Who Gets the Tax Refund of a Deceased Person?

Once the IRS has received any debts owed, a refund on behalf of the decedent can finally be issued.
A deceased person’s tax refund is treated as part of their estate. If a will exists, the refund is distributed according to the terms laid out in that document. In the absence of a will, state intestacy laws determine how the refund and other assets are divided among the heirs.
That means if you’ve named beneficiaries in your will, the will’s executor can distribute your tax refund to those beneficiaries after the IRS has paid it into your estate. Typically, this is your surviving spouse, children or grandchildren.
If you haven’t left a will, the executor appointed by a state probate court will typically try to find and contact your closest living relative to distribute the refund.

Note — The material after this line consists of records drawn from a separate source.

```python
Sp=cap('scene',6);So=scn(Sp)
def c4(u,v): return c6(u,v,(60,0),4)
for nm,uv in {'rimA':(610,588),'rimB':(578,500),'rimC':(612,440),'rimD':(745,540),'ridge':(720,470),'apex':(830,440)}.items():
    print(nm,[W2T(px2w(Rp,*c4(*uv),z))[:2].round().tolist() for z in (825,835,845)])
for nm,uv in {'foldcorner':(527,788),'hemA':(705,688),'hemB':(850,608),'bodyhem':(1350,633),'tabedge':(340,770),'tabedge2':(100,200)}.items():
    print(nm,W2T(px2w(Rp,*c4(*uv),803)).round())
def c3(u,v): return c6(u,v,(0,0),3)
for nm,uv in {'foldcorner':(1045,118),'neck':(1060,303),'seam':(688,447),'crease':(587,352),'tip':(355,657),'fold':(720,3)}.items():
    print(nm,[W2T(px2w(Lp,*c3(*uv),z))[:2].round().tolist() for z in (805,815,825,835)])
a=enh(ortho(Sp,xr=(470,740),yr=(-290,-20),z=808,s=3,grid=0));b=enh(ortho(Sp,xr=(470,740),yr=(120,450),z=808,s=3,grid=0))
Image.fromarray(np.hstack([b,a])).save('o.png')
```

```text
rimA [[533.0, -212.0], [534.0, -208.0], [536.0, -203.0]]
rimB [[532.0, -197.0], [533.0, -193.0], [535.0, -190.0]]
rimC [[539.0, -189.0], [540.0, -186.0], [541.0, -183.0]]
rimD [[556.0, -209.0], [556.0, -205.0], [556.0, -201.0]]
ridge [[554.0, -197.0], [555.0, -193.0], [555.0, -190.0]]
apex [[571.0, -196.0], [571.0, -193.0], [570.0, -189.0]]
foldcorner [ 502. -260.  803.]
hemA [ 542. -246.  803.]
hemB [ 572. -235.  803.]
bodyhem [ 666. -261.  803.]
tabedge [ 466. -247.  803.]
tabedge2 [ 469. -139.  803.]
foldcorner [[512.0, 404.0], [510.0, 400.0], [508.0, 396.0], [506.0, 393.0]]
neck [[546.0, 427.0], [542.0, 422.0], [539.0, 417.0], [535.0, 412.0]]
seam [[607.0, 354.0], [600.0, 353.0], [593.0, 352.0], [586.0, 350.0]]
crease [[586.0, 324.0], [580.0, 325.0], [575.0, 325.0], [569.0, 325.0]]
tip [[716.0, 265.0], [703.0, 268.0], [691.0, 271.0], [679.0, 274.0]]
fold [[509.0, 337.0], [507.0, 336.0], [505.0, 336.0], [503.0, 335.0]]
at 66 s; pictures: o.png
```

Each state has a slightly different process to identify and distribute the contents of an estate if you die intestate (without a will).
Frequently Asked Questions
How Do I Claim Tax Back for a Deceased Person?
To claim the tax refund of someone who’s died, you must submit IRS Form 1310 alongside their annual tax return.
Do Executors Have to File a Tax Return?
Yes. If a decedent filed their taxes as an individual, the executor of their estate is responsible for filing the return on their behalf.
When Does the IRS Submit the Refund Of Someone Who’s Died?
After the IRS has received Form 1310 and outstanding tax liabilities have been settled, any remaining refund will be paid into the decedent’s estate.